Indian PV exports slump amidst piling cess credit concerns
With a deadlock in outstanding amount of state compensatory cess, implemented with GST still to be credited/refunded back to Indian PV OEMs, exports take a hit
Passenger vehicle (PV) exports in April 2018 de-grew by a significant 15.89 percent, the second highest decline after the 19 percent slump registered in October 2017 over the past six months.
While the Indian automobile industry is flourishing and riding a tidal wave of booming domestic sales, the sector also sees over US$ 23 billion worth in exports, with roughly half of that being contributed by shipments of PVs and two-wheelers.
India’s domestic vehicle sales clocked 21,862,128 units in FY2017 (+6.81%) and grew to touch the 25-million mark by the end of FY2018, when sales reached 24,972,788 units and grew by a substantial 14.22 percent.
In FY2017, India’s vehicle exports clocked 3,479,824 units, constituting around 14 percent of the total vehicle production in the fiscal, which stood at 25,316,044 units. While PVs and two-wheeler exports comprised 758,830 units (+16.20%) and 2,339,273 units (-5.78%) respectively, they together brought in US$ 11 billion in revenues for the Indian automobile industry. Out of this, PVs alone stood at US$ 6 billion, holding on a notable 3 percent of the total vehicle export revenue.
In FY2018, vehicle exports grew to 4,041,777 units, posting a notable 16.12 percent growth. However, the fiscal saw PV exports slump by a marginal 1.51 percent to settle at 747,287 units. Two-wheeler exports, however, grew by a significant 20.29 percent with total shipments clocking 2,815,016 units and accounting for 12.16 percent of the total two-wheeler produce in the country, which stood at 23,147,057 units in the fiscal.
PV exports go up and down
While PV exports until the month of July 2017 were on an upward trend with growth registered in the month pegged at 7.32 percent, with shipments of 66,378 units, however, the input tax credit structure, enforced with implementation of the GST regime in July, doesn't seem to be helping vehicle exports from the country. PV exports have been on an incline ever since, with only positive break coming in after five months in January 2018, when PV shipments grew to 56,626 units, registering a 16.42 percent growth.
But this could also be attributed to generic demand coming on the onset of the new year, and as is the case, PV exports again declined in February to 60,478 units (-1,00%). While there was a recovery in March (72,706 / +1.59%), April 2018 again saw PV exports slump by a sharp 15.89 percent to stand at 50,921 units.
While there isn't a concrete answer to the oscillating trend of the export numbers, according to apex industry body SIAM, while member OEMs are saying that they are focusing to cater to the growing domestic demand at this moment, exports are always based on long-term commitments and thus, there is yet a suitable response to be found to the situation.

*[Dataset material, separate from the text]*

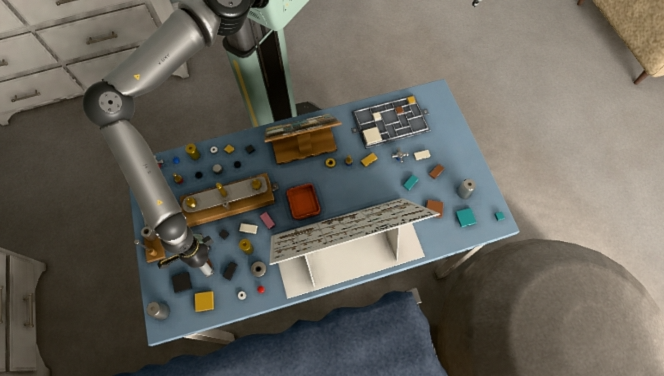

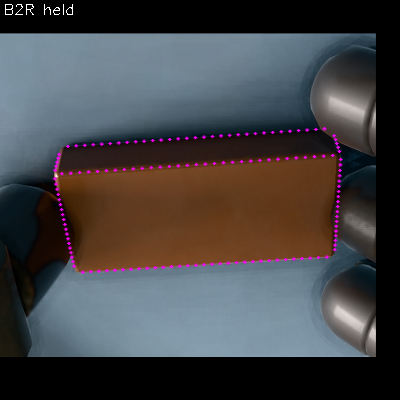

A clear anomaly to that argument lies in the export numbers of Maruti Suzuki where, despite growing at a notable 13.43 percent in April 2018 in the domestic market, the company went on to ship 7,736 units, posting a significant 15.69 percent growth rate. On the other hand, Nissan Motor India, whose domestic sales dropped by 16.39 percent last month, saw its export shipments plummet by 79.92 percent to a mere 1,265 units.
GST-based cess creates a mess
According to Sugato Sen, deputy director general, SIAM, “Yes, right now we are facing problems with exports. Also, what could likely be a deterrent is the huge deadlock in outstanding amount of the state compensatory cess, implemented with the GST, which needs to be credited/refunded back to the companies, and unless that gets streamlined, exports are expected to remain troublesome.”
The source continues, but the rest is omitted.